The guy was obviously guessing about the capacity of the other aircraft because he didn't know which one it was.
He was even guessing about the capacity of his own aircraft, because the "289" number he uses, as others have pointed out here, isn't any configuration of seats that United flies in the 757-300. I bet the 289 number comes from the "757" Wikipedia article, which states, about the -300 variant:
"Eight standard cabin doors, plus a pair of over-the-wing emergency exits on each side, enable the 757-300 to have a maximum certified capacity of 289 passengers.
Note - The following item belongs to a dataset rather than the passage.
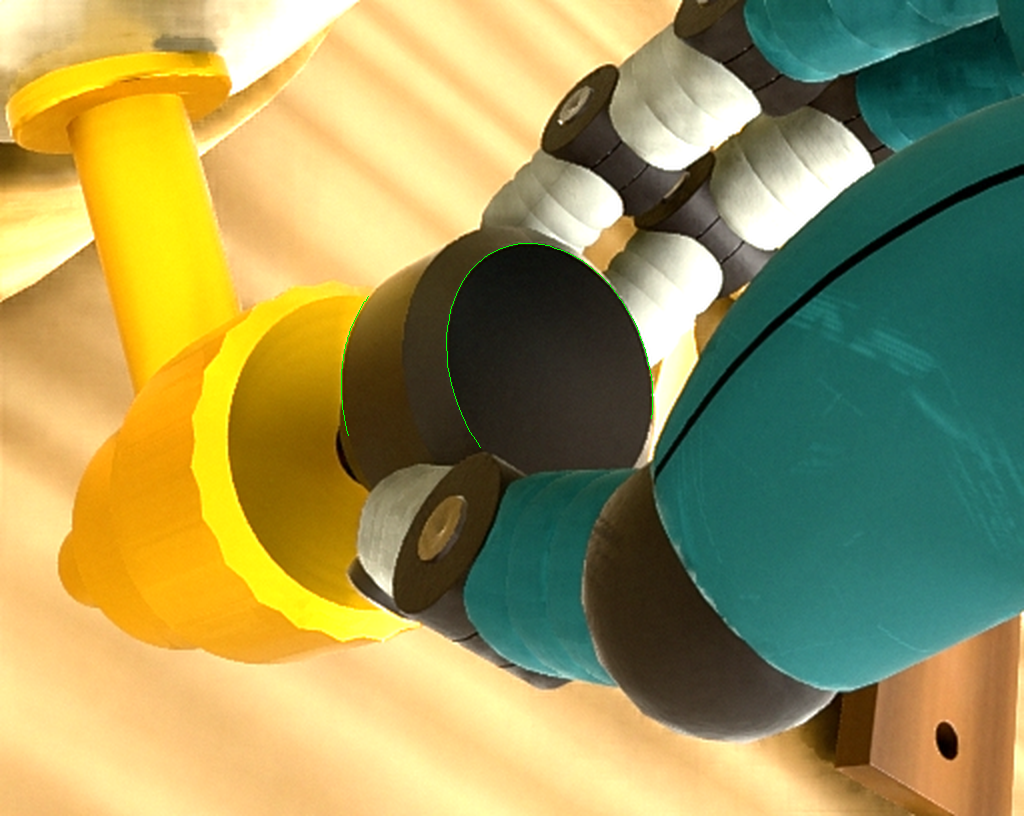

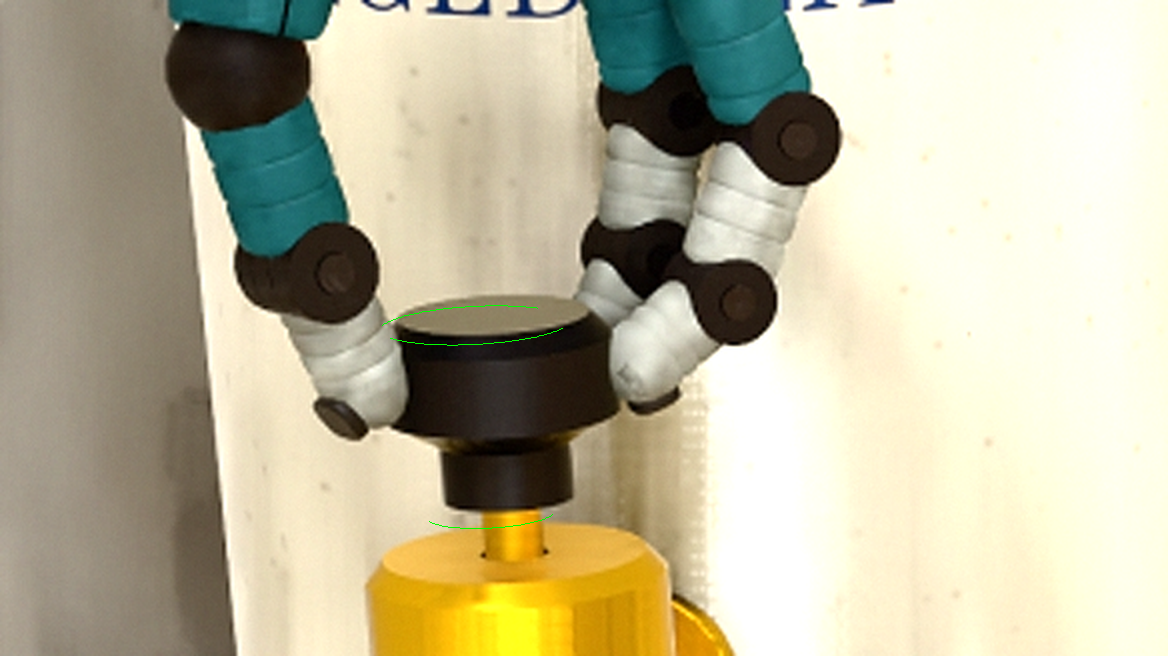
It seems that's where the 289 number comes from. Yet he uses it, and then multiplies it by 2, and asserts on the basis of this total that this incident would have been
the biggest air disaster ever - by something like 8 or 10 souls over Tenerife. Without inflating both aircraft capacities to this unsupported high number, he wouldn't have been able to make that statement, which is the emotional lynchpin of his argument - indeed, the headline of his article (and therefore, I assume, his clickbait.) This was a misrepresentation, whether unintentional (and sloppy), or intentional (and therefore deceptive.)
As I commented down in that cbslocal.com article linked by RonR, this doesn't change the seriousness of a possible midair, no matter where it happens ("out over the ocean" just adds a scary emotional element.) But since the author's statements of opinion (like the system is "broken") are based upon his presentation and interpretation of apparently objective technical facts, it leaves me feeling like if he can't get his facts right, and possibly even inflates and distorts them to make his case, then it severely undermines his opinions, which I now assume are not anchored to reality.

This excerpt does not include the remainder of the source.